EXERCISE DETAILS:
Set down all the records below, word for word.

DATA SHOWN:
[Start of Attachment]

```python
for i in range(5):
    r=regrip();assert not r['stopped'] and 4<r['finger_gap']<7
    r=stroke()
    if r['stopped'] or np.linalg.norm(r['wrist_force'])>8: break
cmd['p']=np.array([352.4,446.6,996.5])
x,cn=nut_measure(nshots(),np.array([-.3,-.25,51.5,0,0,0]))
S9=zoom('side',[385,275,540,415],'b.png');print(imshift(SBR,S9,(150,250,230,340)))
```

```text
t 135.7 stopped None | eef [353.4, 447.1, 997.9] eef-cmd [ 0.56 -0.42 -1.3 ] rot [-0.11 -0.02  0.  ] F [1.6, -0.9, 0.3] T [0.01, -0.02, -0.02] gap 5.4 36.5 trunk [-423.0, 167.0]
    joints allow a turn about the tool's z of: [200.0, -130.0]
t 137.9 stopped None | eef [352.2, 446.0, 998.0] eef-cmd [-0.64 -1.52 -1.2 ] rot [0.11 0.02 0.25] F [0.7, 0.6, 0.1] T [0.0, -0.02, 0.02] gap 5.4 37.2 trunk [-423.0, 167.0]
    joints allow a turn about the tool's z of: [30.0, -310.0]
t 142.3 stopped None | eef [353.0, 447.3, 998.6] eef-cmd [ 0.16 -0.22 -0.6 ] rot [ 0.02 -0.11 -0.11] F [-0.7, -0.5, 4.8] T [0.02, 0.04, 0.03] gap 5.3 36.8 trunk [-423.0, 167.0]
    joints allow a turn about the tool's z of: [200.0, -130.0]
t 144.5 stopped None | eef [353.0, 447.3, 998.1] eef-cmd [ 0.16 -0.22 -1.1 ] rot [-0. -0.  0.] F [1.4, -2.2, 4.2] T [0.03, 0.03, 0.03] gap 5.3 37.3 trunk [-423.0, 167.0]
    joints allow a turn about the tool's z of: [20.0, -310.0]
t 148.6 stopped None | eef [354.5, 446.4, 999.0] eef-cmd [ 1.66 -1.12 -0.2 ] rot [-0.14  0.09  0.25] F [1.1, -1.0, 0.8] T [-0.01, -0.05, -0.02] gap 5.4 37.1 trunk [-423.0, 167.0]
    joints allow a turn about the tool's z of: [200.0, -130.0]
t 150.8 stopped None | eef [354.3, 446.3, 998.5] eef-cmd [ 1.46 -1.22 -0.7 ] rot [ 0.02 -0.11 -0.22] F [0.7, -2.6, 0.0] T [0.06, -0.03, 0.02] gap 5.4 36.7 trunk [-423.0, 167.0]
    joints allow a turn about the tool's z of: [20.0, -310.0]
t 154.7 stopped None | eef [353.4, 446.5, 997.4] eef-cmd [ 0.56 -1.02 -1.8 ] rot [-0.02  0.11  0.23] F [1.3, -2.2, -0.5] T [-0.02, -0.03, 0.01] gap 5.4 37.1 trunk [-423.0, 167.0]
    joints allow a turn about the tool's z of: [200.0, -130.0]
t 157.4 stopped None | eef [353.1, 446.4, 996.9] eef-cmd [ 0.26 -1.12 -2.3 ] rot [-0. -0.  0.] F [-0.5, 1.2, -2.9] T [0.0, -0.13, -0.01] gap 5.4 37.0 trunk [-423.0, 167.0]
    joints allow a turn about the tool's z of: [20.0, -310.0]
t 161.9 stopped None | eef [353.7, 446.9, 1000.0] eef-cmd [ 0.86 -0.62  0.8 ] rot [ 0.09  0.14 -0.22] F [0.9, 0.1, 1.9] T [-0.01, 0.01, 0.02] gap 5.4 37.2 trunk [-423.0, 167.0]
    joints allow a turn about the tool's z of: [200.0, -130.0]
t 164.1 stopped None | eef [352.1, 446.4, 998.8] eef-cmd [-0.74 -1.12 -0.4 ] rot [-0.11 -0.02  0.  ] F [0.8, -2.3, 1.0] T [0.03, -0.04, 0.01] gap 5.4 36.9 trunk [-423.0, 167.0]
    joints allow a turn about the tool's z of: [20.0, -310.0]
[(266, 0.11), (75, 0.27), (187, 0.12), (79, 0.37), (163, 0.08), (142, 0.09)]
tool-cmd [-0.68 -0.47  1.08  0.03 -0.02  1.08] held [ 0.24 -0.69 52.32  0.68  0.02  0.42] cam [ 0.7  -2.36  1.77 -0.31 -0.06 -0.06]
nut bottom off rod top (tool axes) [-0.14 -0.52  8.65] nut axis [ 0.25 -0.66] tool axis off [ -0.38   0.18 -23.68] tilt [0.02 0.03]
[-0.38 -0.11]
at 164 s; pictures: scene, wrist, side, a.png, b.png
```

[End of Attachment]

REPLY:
```python
for i in range(5):
    r=regrip();assert not r['stopped'] and 4<r['finger_gap']<7
    r=stroke()
    if r['stopped'] or np.linalg.norm(r['wrist_force'])>8: break
cmd['p']=np.array([352.4,446.6,996.5])
x,cn=nut_measure(nshots(),np.array([-.3,-.25,51.5,0,0,0]))
S9=zoom('side',[385,275,540,415],'b.png');print(imshift(SBR,S9,(150,250,230,340)))
```

```text
t 135.7 stopped None | eef [353.4, 447.1, 997.9] eef-cmd [ 0.56 -0.42 -1.3 ] rot [-0.11 -0.02  0.  ] F [1.6, -0.9, 0.3] T [0.01, -0.02, -0.02] gap 5.4 36.5 trunk [-423.0, 167.0]
    joints allow a turn about the tool's z of: [200.0, -130.0]
t 137.9 stopped None | eef [352.2, 446.0, 998.0] eef-cmd [-0.64 -1.52 -1.2 ] rot [0.11 0.02 0.25] F [0.7, 0.6, 0.1] T [0.0, -0.02, 0.02] gap 5.4 37.2 trunk [-423.0, 167.0]
    joints allow a turn about the tool's z of: [30.0, -310.0]
t 142.3 stopped None | eef [353.0, 447.3, 998.6] eef-cmd [ 0.16 -0.22 -0.6 ] rot [ 0.02 -0.11 -0.11] F [-0.7, -0.5, 4.8] T [0.02, 0.04, 0.03] gap 5.3 36.8 trunk [-423.0, 167.0]
    joints allow a turn about the tool's z of: [200.0, -130.0]
t 144.5 stopped None | eef [353.0, 447.3, 998.1] eef-cmd [ 0.16 -0.22 -1.1 ] rot [-0. -0.  0.] F [1.4, -2.2, 4.2] T [0.03, 0.03, 0.03] gap 5.3 37.3 trunk [-423.0, 167.0]
    joints allow a turn about the tool's z of: [20.0, -310.0]
t 148.6 stopped None | eef [354.5, 446.4, 999.0] eef-cmd [ 1.66 -1.12 -0.2 ] rot [-0.14  0.09  0.25] F [1.1, -1.0, 0.8] T [-0.01, -0.05, -0.02] gap 5.4 37.1 trunk [-423.0, 167.0]
    joints allow a turn about the tool's z of: [200.0, -130.0]
t 150.8 stopped None | eef [354.3, 446.3, 998.5] eef-cmd [ 1.46 -1.22 -0.7 ] rot [ 0.02 -0.11 -0.22] F [0.7, -2.6, 0.0] T [0.06, -0.03, 0.02] gap 5.4 36.7 trunk [-423.0, 167.0]
    joints allow a turn about the tool's z of: [20.0, -310.0]
t 154.7 stopped None | eef [353.4, 446.5, 997.4] eef-cmd [ 0.56 -1.02 -1.8 ] rot [-0.02  0.11  0.23] F [1.3, -2.2, -0.5] T [-0.02, -0.03, 0.01] gap 5.4 37.1 trunk [-423.0, 167.0]
    joints allow a turn about the tool's z of: [200.0, -130.0]
t 157.4 stopped None | eef [353.1, 446.4, 996.9] eef-cmd [ 0.26 -1.12 -2.3 ] rot [-0. -0.  0.] F [-0.5, 1.2, -2.9] T [0.0, -0.13, -0.01] gap 5.4 37.0 trunk [-423.0, 167.0]
    joints allow a turn about the tool's z of: [20.0, -310.0]
t 161.9 stopped None | eef [353.7, 446.9, 1000.0] eef-cmd [ 0.86 -0.62  0.8 ] rot [ 0.09  0.14 -0.22] F [0.9, 0.1, 1.9] T [-0.01, 0.01, 0.02] gap 5.4 37.2 trunk [-423.0, 167.0]
    joints allow a turn about the tool's z of: [200.0, -130.0]
t 164.1 stopped None | eef [352.1, 446.4, 998.8] eef-cmd [-0.74 -1.12 -0.4 ] rot [-0.11 -0.02  0.  ] F [0.8, -2.3, 1.0] T [0.03, -0.04, 0.01] gap 5.4 36.9 trunk [-423.0, 167.0]
    joints allow a turn about the tool's z of: [20.0, -310.0]
[(266, 0.11), (75, 0.27), (187, 0.12), (79, 0.37), (163, 0.08), (142, 0.09)]
tool-cmd [-0.68 -0.47  1.08  0.03 -0.02  1.08] held [ 0.24 -0.69 52.32  0.68  0.02  0.42] cam [ 0.7  -2.36  1.77 -0.31 -0.06 -0.06]
nut bottom off rod top (tool axes) [-0.14 -0.52  8.65] nut axis [ 0.25 -0.66] tool axis off [ -0.38   0.18 -23.68] tilt [0.02 0.03]
[-0.38 -0.11]
at 164 s; pictures: scene, wrist, side, a.png, b.png
```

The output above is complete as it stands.